Um dos trabalhos mais obscuros e fora da caixinha do universo DC tradicional do careca maluco finalmente chegou ao Brasil.
Mas já dizia a Vovó Porco, nada nessa vida acontece na véspera, e Flex Mentallo me caiu nas mãos no exato momento em que deveria cair – mas isso eu explico mais pra frente.
Em Flex Mentallo – o homem dos músculos mistério, somos apresentados ao Flex, um estranho super-herói queixo quadrado, peludão (tipo o Foxman ou o Tony Ramos) que anda por aí a lá Nerd Reverso, de tanguinha de onça, coturno e munhequeiras daquelas que prometiam talhar os músculos de quem as usasse lá nos anos 80. Tem misteriosos poderes ligados a seus músculos mistério e um atentado a bomba faz com que ele se ponha a procurar seu colega de heroísmo chamado Fato, famoso por deixar bilhetes com “fatos” à cada atuação. Mas o lance por trás da busca é outro: Flex tem consciência de que foi criado pela mente fértil de um garotinho, Wally Sage, e conseguiu sair de lá. Se fatos mostram que o Fato também conseguiu essa proeza, ele precisa então encontrá-lo! Ao mesmo tempo, um jovem Wallace Sage está às portas da morte contando sua via à um atendente do CVV!

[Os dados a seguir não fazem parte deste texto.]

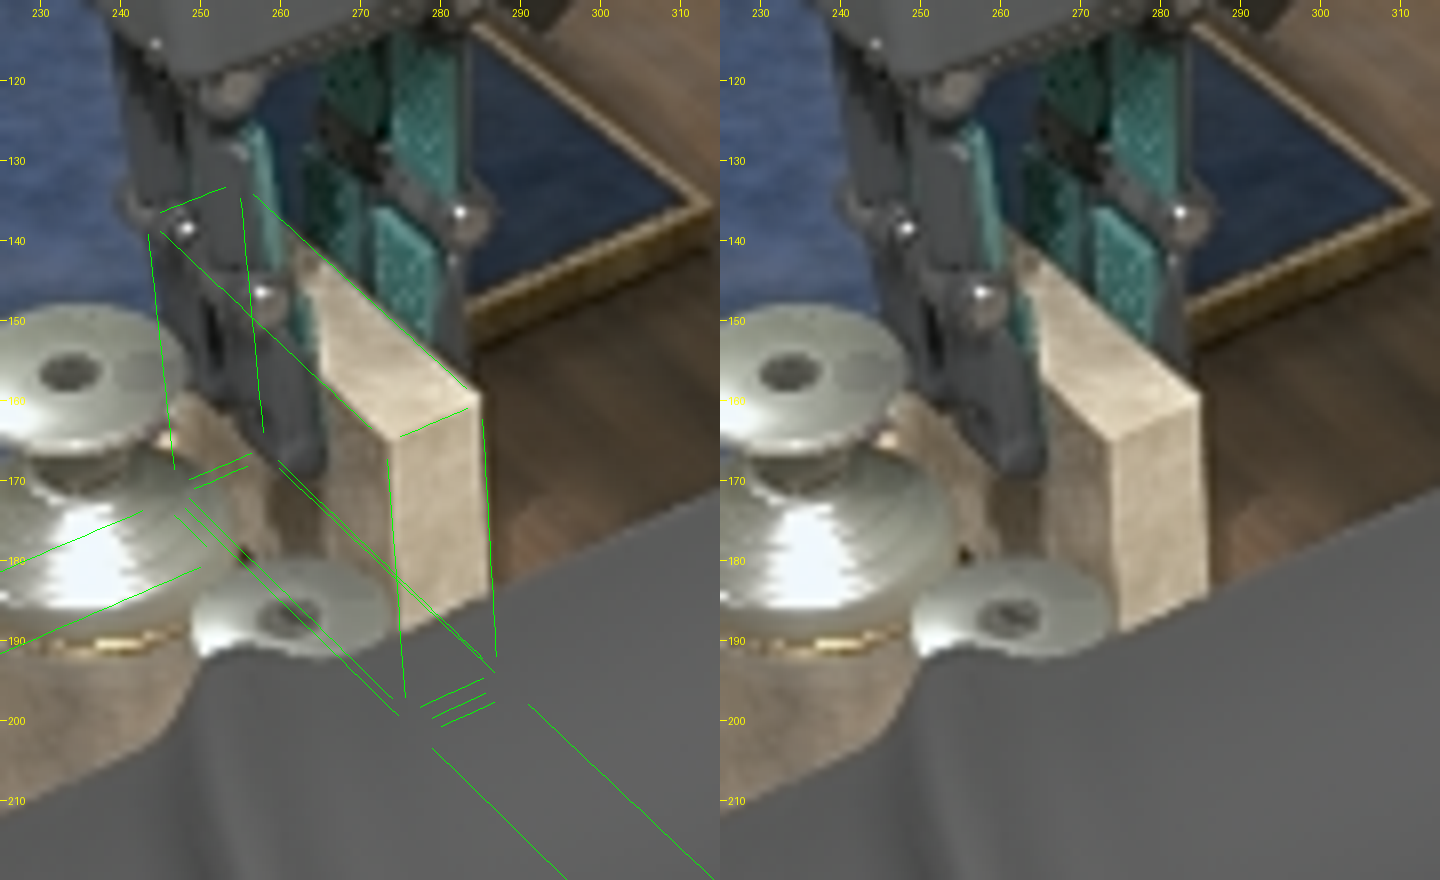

Morrison é famoso por sua lisergia, e em Flex Mentallo ele a leva esse atributo (+2 contra leitores burros) às últimas consequências. A HQ não é linear, nem em termos cronológicos nem em fluxo de raciocínio. Há fatos soltos, deslocados, sobrepostos, e que vão fazendo sentido à medida que a trama caminha. Exclusivamente à medida que a trama caminha!
Quando eu falava que as coisas têm hora certa pra chegar nas mãos da gente é justamente pensando que, se eu tivesse lido Flex Mentallo há, sei lá, cinco/seis anos, teria achado a história uma merda. Porque eu seria completamente incapaz de entender o que Morrison estava fazendo, e te digo de cara: em Flex Mentallo, Grant Morrison estava fazendo sua Promethea. Antes de Moore/J.H.Willians III, Morrison usou-se de uma HQ (e de Quitely) para panfletar suas crenças!
O careca acredita (e já defendeu isso explicitamente, como em Superdeuses) que o universo dos quadrinhos é um universo real, habitado por pessoas reais e que nós acessamos através das revistas, tomadas como ficção. Uma HQ então não é uma “estória”, mas uma janela real para uma “história” que vemos, controlamos o tempo, avançamos e voltamos a nosso bel-prazer. É essa a tese central de Flex Mentallo – existem inúmeros mundos e universos paralelos que podemos acessar ou não – o mundo dos quadrinhos é um deles, e nós o acessamos. Assim, Flex Mentallo, a HQ, funciona como um corredor de espelhos, postos um de frente pro outro: vemos a história de Flex, sobre ela a história de Wallace, entre elas, a Legião das Legiões tentando escapar de seu universo moribundo, Flex com uma HQ sobre ele nas mãos… A multiplicação segue ad eternum, e Morrison quer mesmo que a gente fique com a pulga atrás da orelha: e se as nossas vidas não estiverem, também elas, sendo vistas por alguém, um sobre-humano de outra dimensão, que folheia uma HQ?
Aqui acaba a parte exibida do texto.